Генриху было двадцать два года, когда Конрад умер в 1039 г., но он с детства готовился вступить на трон и был королем Германии с одиннадцатилетнего возраста. Он был серьезным и совестливым молодым человеком, ясно понимавшим свою ответственность как христианского правителя, и рассматривал грязные дрязги в Риме как оскорбление всему христианскому миру. Соответственно, осенью 1046 г. он отправился в Италию, где на двух отдельных синодах в Риме и Сутри все три соперничающих папы были низложены. На их место он назначил своего друга и земляка Судгера, епископа из Бамберга, который под именем Климента II короновал в день Рождества Генриха и его вторую жену Агнессу из Пуату [15] как властителей империи. Затем новоиспеченный император и новоиспеченный папа продолжили свое путешествие на юг.

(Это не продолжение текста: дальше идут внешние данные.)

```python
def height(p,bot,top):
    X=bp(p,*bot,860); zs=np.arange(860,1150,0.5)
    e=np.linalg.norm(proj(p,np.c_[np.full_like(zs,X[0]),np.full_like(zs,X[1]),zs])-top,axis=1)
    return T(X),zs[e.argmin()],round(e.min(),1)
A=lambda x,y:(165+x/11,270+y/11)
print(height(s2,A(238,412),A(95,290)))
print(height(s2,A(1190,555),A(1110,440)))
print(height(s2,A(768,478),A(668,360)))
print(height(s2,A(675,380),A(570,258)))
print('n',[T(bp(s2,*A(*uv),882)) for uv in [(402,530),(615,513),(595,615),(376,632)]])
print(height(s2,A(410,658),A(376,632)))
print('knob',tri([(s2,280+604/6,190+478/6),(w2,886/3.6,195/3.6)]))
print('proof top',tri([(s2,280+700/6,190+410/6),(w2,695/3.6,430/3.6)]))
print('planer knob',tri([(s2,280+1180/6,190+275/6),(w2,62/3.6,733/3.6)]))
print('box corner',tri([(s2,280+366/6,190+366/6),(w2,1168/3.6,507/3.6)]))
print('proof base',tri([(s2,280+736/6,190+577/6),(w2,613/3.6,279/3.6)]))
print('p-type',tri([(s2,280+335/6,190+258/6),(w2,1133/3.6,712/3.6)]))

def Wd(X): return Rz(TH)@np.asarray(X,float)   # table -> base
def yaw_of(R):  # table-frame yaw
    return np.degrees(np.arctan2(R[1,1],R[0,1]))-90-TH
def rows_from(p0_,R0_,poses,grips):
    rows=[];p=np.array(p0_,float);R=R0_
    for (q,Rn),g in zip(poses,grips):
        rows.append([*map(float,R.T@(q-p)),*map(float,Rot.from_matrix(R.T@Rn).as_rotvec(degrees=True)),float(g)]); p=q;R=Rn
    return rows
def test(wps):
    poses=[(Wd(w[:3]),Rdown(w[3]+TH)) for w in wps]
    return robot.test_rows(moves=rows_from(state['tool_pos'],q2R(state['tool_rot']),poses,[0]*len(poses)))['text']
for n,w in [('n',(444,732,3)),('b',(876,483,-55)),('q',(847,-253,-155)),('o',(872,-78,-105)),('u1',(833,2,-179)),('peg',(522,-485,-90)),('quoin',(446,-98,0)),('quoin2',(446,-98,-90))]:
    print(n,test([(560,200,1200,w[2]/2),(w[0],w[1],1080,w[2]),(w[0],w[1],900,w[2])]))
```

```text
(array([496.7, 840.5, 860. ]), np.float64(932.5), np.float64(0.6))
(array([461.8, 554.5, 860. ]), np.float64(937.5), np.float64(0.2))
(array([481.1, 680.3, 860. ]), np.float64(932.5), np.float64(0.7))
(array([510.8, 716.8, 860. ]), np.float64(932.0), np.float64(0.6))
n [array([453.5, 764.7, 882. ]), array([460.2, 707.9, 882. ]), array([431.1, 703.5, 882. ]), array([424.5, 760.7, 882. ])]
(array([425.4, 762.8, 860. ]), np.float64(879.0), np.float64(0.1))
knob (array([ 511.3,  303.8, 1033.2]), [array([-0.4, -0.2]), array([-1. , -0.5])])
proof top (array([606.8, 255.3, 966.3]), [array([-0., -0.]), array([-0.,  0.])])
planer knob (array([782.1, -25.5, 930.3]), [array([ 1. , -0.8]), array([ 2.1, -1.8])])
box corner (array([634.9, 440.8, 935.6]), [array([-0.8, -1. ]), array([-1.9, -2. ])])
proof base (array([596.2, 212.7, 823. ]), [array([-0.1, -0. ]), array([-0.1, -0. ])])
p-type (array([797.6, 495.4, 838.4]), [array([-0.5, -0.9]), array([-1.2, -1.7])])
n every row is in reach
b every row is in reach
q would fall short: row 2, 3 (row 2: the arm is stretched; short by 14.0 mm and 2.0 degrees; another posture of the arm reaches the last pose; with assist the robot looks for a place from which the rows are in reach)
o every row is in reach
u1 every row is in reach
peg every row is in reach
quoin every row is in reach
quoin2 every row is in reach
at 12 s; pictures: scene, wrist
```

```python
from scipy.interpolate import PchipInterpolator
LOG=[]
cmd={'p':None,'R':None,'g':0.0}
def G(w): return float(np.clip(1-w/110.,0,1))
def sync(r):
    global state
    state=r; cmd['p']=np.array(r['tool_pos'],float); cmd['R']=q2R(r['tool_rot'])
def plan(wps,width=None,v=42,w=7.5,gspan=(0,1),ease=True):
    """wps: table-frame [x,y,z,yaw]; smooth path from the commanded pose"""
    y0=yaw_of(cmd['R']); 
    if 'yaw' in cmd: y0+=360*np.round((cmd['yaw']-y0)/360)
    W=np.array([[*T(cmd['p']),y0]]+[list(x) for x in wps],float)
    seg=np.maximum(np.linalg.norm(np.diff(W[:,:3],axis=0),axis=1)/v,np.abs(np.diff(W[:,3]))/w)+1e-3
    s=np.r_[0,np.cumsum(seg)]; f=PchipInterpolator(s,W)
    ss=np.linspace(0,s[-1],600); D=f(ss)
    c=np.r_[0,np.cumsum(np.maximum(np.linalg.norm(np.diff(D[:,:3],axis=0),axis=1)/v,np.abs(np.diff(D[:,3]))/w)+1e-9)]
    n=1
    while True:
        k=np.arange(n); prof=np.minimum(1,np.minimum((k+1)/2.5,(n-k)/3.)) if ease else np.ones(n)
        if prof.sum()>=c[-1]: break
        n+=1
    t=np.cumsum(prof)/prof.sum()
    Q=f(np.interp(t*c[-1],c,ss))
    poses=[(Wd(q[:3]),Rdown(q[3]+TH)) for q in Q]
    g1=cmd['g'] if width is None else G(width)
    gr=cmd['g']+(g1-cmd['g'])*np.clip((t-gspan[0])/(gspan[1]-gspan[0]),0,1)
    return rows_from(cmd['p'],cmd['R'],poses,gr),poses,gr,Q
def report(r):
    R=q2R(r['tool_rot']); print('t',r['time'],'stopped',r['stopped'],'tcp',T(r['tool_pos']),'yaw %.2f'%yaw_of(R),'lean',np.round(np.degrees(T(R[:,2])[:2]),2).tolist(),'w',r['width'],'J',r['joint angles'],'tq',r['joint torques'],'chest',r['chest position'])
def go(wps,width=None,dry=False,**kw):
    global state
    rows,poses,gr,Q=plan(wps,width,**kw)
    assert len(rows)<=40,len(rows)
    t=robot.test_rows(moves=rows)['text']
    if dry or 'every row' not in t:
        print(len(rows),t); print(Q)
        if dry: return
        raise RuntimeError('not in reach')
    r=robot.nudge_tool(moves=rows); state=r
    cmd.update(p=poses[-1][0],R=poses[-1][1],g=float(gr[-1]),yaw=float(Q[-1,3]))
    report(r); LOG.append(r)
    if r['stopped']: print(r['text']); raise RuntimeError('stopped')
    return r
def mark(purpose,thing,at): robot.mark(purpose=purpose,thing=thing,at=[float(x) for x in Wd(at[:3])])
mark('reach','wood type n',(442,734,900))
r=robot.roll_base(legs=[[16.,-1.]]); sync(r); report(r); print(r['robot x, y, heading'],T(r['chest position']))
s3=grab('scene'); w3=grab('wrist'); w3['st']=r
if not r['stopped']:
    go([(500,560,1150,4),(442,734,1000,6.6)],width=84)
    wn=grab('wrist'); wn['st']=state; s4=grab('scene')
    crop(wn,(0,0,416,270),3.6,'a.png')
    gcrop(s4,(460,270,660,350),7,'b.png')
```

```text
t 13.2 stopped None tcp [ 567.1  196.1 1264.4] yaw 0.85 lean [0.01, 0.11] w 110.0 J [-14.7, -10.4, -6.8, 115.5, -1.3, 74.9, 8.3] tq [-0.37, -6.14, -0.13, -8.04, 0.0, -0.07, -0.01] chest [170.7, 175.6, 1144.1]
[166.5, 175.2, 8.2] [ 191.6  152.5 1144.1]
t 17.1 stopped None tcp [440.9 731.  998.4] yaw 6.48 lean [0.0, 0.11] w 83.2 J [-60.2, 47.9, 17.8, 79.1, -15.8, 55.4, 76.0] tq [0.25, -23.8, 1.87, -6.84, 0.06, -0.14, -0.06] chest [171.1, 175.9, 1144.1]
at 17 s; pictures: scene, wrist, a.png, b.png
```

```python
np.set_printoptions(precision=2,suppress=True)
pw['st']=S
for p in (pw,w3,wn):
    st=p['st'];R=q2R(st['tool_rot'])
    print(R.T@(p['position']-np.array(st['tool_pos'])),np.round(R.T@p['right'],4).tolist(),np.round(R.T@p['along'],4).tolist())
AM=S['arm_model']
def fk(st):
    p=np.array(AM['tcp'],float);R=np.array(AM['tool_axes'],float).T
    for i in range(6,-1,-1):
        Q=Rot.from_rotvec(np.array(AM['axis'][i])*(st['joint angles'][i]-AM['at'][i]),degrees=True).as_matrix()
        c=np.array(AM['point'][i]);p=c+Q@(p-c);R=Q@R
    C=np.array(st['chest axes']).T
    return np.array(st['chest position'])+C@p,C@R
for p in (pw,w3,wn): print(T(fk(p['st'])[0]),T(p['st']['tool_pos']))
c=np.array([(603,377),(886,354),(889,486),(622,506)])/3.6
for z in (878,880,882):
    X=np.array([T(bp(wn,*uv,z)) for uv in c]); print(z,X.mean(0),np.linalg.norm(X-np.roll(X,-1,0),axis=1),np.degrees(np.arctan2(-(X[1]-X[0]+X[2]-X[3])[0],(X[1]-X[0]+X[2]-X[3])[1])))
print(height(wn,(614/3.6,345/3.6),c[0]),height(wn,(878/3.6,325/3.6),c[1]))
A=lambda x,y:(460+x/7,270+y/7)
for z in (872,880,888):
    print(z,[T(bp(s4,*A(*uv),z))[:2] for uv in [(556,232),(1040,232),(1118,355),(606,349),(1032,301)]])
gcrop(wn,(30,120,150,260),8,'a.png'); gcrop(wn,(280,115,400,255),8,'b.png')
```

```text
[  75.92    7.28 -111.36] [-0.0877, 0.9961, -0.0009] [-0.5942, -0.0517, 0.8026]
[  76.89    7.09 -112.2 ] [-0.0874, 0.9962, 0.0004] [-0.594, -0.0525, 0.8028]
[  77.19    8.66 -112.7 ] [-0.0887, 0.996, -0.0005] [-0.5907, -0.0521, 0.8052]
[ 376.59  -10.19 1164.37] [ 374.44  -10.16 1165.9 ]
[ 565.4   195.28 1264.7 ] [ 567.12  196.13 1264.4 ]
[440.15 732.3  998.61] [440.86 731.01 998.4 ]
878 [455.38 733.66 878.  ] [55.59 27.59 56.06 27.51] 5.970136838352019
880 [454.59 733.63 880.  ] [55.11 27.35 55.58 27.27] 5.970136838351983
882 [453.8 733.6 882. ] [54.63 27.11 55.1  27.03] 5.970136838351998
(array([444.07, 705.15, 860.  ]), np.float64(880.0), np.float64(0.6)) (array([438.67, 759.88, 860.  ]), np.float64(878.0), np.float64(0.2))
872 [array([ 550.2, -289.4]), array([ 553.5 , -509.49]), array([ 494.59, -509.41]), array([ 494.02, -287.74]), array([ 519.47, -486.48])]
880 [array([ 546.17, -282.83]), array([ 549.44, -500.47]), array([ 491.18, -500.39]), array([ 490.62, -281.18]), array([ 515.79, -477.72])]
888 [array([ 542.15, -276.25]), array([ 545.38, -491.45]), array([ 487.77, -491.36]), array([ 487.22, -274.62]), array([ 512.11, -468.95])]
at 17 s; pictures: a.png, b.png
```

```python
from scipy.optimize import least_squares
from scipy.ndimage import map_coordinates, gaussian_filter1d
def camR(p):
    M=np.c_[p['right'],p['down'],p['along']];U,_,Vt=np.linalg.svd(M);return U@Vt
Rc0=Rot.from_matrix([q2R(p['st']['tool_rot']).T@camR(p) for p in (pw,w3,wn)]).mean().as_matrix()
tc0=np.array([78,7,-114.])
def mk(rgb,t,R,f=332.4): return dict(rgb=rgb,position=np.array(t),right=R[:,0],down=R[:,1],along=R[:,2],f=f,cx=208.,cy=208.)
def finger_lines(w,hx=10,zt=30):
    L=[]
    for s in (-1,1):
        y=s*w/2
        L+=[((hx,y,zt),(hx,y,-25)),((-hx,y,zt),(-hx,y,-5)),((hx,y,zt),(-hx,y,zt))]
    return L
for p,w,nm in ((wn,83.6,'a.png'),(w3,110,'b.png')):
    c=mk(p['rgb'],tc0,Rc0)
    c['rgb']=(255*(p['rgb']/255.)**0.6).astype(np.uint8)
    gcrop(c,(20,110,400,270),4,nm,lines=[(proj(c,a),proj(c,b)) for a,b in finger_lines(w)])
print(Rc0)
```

Самый важный вопрос, который следовало уладить, касался будущего Капуи. 3 февраля 1047 г. Генрих собрал совет с участием Гвемара, Пандульфа, Дрого де Отвиля и Райнульфа II Триканокта, племянника старого Райнульфа, который был избран графом Аверсы. Возвышение Гвемара с некоторого времени стало вызывать беспокойство империи, и нет ничего особенно удивительного в том, что (особенно после того, как изрядная сумма денег перешла из одних рук в другие) Генрих вернул Капую торжествующему Пандульфу. Гнев князя Салерно, который правил в Капуе в течение девяти лет, также можно понять; и борьба, которую с таким трудом удалось приостановить, разгорелась вновь.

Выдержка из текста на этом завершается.